Wednesday, August 5, 2009

Thoughts on Possible Changes for MPO's

I have given the earlier post some more thought and have come up with this.

In the terms of electing the "citizen members" in a greater number than "ex-officio" members, I think that that would present more problems than currently exist.

Lexington's MPO covers Fayette and Jessamine Counties containing three cities, Lexington, Nicholasville and Wilmore. The County Judge Executives of each county and the three city mayors sit on the Policy Committee, along with four LFUCG district councilmembers(each representing 3 districts) and the three at-large councilmembers. A representative of Lextran and the state Secretary of Transportation round out the voting committee members. Fourteen members in all.

Finding 15 or more interested "citizen members" who will volunteer their time for no pay, is a daunting task, as would be the chore of bringing these new members up to speed about transportation issues. This is not to mention that a committee of around 30 members, each with something to say, could make for some long, boring and/or contentious meetings. Even cutting back Lexington's representatives some would leave a body of about 20-25.

It could be done, but would have to be done carefully.

In thinking about giving the MPO more authority, I believe that the state laws would have to be changed. Zoning land, levying taxes and enforcing state and federal regulations all belong to other entities currently and most of them are not willing to share. I cannot see a simple way to resolve adding one more layer of government oversight to any of these differing positions.
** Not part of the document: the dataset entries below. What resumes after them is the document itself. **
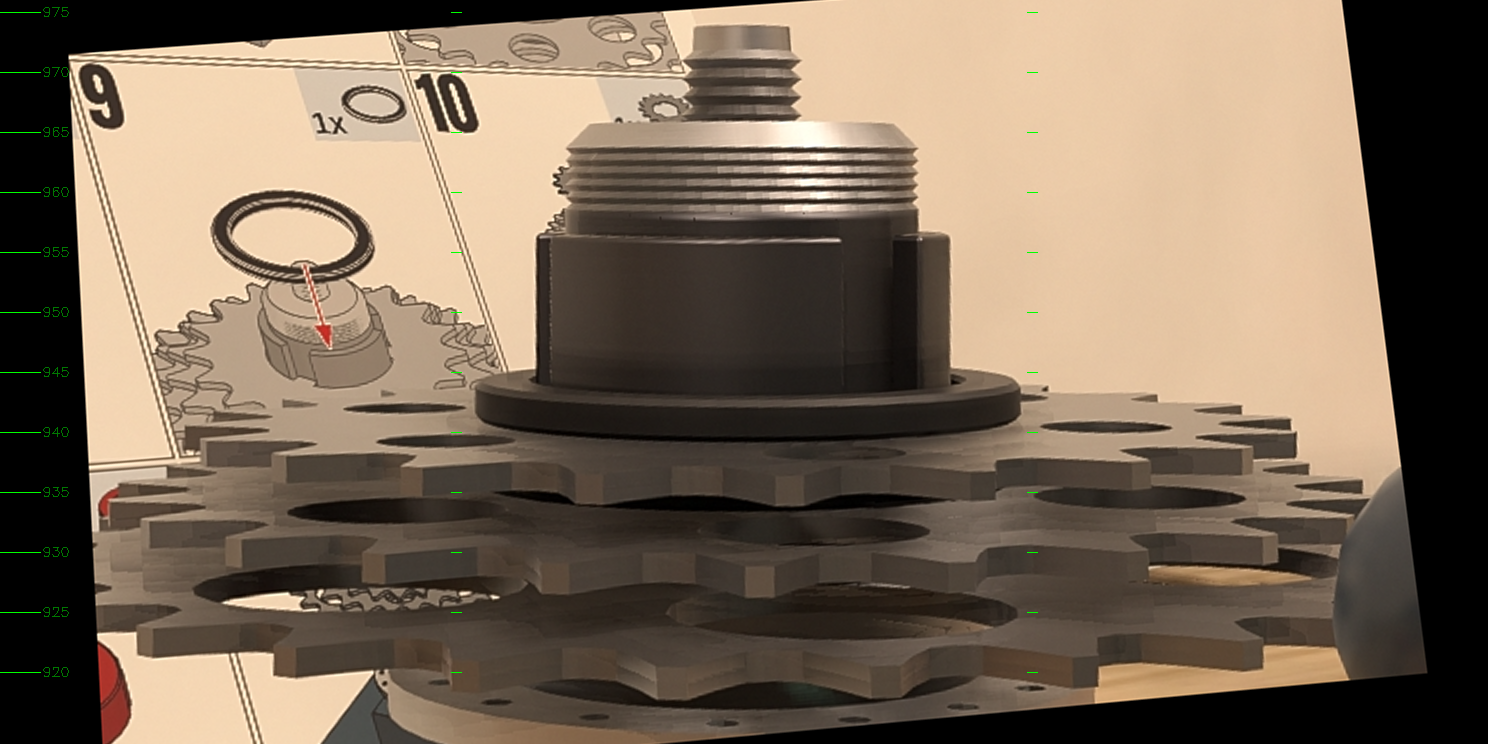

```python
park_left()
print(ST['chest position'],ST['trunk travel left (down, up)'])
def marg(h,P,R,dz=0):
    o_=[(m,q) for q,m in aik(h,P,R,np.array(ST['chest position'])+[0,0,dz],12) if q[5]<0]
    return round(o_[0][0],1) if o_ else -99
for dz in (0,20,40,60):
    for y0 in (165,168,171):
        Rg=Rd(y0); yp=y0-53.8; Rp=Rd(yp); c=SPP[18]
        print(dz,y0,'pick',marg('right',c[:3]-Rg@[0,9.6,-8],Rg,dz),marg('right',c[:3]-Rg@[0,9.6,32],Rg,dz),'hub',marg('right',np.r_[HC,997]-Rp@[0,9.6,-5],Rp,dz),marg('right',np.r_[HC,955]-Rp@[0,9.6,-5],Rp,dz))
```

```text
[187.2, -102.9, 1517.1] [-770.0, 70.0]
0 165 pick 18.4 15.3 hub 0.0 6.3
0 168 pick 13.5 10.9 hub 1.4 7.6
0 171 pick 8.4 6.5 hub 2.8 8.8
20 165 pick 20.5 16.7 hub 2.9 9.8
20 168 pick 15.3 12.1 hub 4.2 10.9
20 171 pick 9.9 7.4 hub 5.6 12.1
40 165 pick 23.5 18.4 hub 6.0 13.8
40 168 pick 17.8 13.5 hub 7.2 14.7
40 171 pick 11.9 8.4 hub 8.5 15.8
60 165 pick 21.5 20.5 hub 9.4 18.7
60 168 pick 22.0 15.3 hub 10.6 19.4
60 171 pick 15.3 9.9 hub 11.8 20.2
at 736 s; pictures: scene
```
I can understand requiring more focus on GHG, as well as traffic flow and movement as a means of recommending and funding solutions for the mobility of goods and people. Transportation planning should be about more than just getting from one place to another in the shortest amount of time, with the least cost to a single individual. Total cost to the community as a whole should be a part of the equation.

I fully agree with the idea of requiring neighboring regions to link up in their transportation planning efforts and their transportation services. Even though Lexington and Nicholasville are covered by the same MPO, getting the respective services to link up between them has been a monumental failure. Enlarging the MPO to include other cities(Richmond, Georgetown etc.) will only show how fragmented we still are.
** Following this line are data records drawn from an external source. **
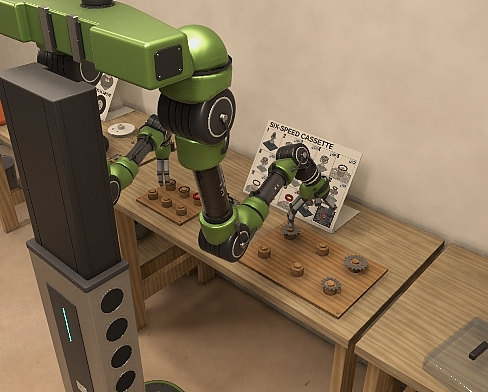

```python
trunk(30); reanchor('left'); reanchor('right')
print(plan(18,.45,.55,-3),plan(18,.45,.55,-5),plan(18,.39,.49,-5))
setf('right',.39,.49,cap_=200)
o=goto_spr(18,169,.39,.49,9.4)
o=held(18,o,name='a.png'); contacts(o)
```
Developing a multimodal regional plan would first mean that the foregoing problems are well on their way to being resolved and may have to be enforced from the federal level.

And lastly, a "fix it first" strategy has beentalked about since the bridge collapse in Minnesota and was to be a hallmark of the "stimulus plan", yet has been sidestepped from the beginning of the Obama administration. Lexington has not had any major repair situations of existing infrastructure, but there are still a goodly number of simple fixes which should be done before any major projects are started.

More on this as I get more information.